Questo Amore diviene in me un modo di pensare, la mia mentalità; è pensiero acquisito dal Vangelo.
Di che cosa nutro la mia mente? Quali pensieri circolano di più? So distinguere la mentalità del mondo da quella evangelica? Per chi e cosa mi muove nella vita?
“Amerai… con tutta le forze”.
Le forze dicono un amare con tutte le capacità e possibilità. Afferma il Talmud / istruzione, apprendimento (ivi 54a), lo Shema’ ci insegna che non dobbiamo limitarci ad amare Dio solo con lo spirito, ma anche materialmente: ciò significa con le nostre azioni e con i nostri averi; usandone a favore di chi ne ha bisogno, o per scopi culturali e religiosi, o per la diffusione della fede. Cosa sto facendo delle mie capacità? Che uso faccio dei miei beni? Amo la solidarietà che mi fa uscire dall’io e entrare nel noi?
È un amore che ci fa essere! E ci fa adatti ad amare l’altro con il cuore, l’anima e la mente e tutte le possibilità, irrorate da quell’amore, che è l’unico, e che scende da Dio e risale a Dio in continuazione. Non ristagna.
Dall’amore di Dio (la radice) si parte, all’amore del prossimo (la chioma) si arriva. Da qualsiasi parte s’inizia, all’altra deve condurre. Ma la prova esterna dell’amore di Dio, quella evidente è che arriva fino ad amare il prossimo, anzi si fa prossimo di ogni uomo.
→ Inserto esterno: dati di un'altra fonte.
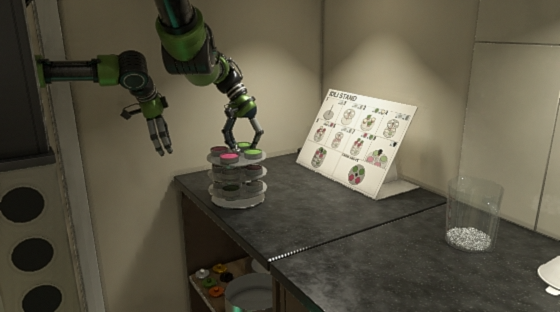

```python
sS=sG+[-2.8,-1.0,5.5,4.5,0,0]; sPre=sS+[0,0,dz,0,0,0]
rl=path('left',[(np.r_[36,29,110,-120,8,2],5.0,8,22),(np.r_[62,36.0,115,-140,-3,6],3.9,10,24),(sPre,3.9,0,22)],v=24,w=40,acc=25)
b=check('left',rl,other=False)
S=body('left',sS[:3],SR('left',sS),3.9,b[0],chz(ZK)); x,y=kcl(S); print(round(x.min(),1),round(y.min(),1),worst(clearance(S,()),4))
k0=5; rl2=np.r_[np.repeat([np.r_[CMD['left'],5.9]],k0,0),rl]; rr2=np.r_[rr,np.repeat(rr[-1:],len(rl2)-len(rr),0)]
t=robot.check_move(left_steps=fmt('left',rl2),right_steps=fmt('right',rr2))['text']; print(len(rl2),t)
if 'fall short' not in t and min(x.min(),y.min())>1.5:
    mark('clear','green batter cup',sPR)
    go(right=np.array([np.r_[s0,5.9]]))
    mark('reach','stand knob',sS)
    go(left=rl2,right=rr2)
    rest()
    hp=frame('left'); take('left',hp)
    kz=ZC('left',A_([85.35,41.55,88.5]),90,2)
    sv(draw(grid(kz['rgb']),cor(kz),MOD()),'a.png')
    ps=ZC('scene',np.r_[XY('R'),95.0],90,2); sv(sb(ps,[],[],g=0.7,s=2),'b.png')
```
“Non sei lontano dal regno di Dio» (34).
È l’aver capito bene ma senza ancora entrarvi. È come quando si gioca a dover ritrovare un oggetto e tutti dicono “acqua” quando si è lontani e “fuoco” quando si è vicini, qui sarebbe “fuochino” non si né troppo lontano né troppo vicini, a distanza ravvicinata.